KUALA LUMPUR (July 3): In a move seen to counter an existing motion by the government to reduce minimum voting age to 18 years old, the opposition bloc intends to move its own Private Member’ Bill to make Malaysians aged 18 and above automatically registered as voters.
Concurrently, the opposition also intends to lower the minimum age of electoral candidates to 18 as well, said opposition leader Datuk Seri Ismail Sabri Yaakob.
“The opposition members of Parliament have met and unanimously decided to bring forth a suggestion to amend Article 119 (1) of the Federal Constitution.
“As such, the opposition bloc will move a motion to amend Article 119(1) of the Federal Constitution to allow Malaysian citizens aged 18 and above to be automatically registered as voters,” Ismail said.
“In line with that, an amendment to Article 47 of the Federal Constitution is also proposed, where the requirement to be electoral candidates will be lowered to 18 years,” he added.
This means the opposition — comprising Barisan Nasional, PAS and Gabungan Parti Sarawak — will vote against the government’s Bill if it stops short of making registration automatic and lowering the candidate's minimum age to 18.
Asked when the private bill will be filed by the Opposition, Ismail Sabri merely said “very soon”.

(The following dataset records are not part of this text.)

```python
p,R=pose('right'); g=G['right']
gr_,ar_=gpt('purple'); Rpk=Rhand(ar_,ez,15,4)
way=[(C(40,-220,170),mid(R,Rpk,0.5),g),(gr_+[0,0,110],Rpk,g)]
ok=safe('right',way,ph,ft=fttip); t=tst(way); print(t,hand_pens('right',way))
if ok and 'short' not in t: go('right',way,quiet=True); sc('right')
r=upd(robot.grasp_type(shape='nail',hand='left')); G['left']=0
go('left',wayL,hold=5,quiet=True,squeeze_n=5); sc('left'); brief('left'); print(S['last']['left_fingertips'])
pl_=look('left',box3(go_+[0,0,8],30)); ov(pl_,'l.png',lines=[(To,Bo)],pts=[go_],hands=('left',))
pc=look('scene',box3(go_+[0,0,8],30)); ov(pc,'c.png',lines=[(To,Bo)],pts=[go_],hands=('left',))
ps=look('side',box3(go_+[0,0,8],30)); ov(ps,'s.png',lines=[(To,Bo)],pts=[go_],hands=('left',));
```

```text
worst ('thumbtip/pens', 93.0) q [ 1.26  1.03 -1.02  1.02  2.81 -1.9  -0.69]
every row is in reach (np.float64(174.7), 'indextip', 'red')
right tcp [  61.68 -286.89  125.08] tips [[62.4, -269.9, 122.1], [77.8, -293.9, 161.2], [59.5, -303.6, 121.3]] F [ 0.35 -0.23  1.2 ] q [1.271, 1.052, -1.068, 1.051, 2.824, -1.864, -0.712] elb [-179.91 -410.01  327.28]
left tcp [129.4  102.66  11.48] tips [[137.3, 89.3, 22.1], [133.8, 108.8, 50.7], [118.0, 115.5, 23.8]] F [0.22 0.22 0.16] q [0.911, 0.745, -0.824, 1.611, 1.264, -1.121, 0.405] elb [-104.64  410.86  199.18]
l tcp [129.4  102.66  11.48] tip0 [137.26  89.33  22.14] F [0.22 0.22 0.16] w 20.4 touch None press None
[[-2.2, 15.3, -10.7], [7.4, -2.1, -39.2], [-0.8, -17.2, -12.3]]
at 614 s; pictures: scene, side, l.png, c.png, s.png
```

Earlier today, Dewan Rakyat MPs were briefed on the government’s motion, which is expected to be tabled in the Dewan Rakyat tomorrow by Youth and Sports Minister Syed Saddiq Syed Abdul Rahman.
Among issues raised in the briefing include the issue of automatic registration, which the government said will be taken into consideration.
Pas deputy president Datuk Tuan Ibrahim Tuan Man pointed out that “the government does not have to make the amendments on this matter multiple times”.
“If this can be resolved in one go, it should,” Tuan Ibrahim said.
He reiterated that currently, there are almost four million unregistered voters, and that lowering voting age would add to another three million eligible voters which are not registered.
“The government should resolve [the issue of non-registration] first,” he said.
“We are confident that when the government files a motion to amend the Constitution, they would want the motion to be passed, and as such, they would need to take into account, the views of the opposition [as the government does not have two-thirds majority in the Dewan Rakyat,” he added.
In the previous parliament sitting earlier this year, the one-year old Pakatan Harapan goverment failed to pass a Bill to amend the Federal Constitution to restore the status of Sabah and Sarawak as partners in the Federation of Malaysia, instead of as states under the federation.
Out of 197 attending MPs, 138 MPs voted for the Bill, while none voted against.
Together with Parti Warisan Sabah and Upko, the Pakatan Harapan coalition commands 139 of 222 parliamentary seats — falling short by nine seats to make up for a two-thirds majority.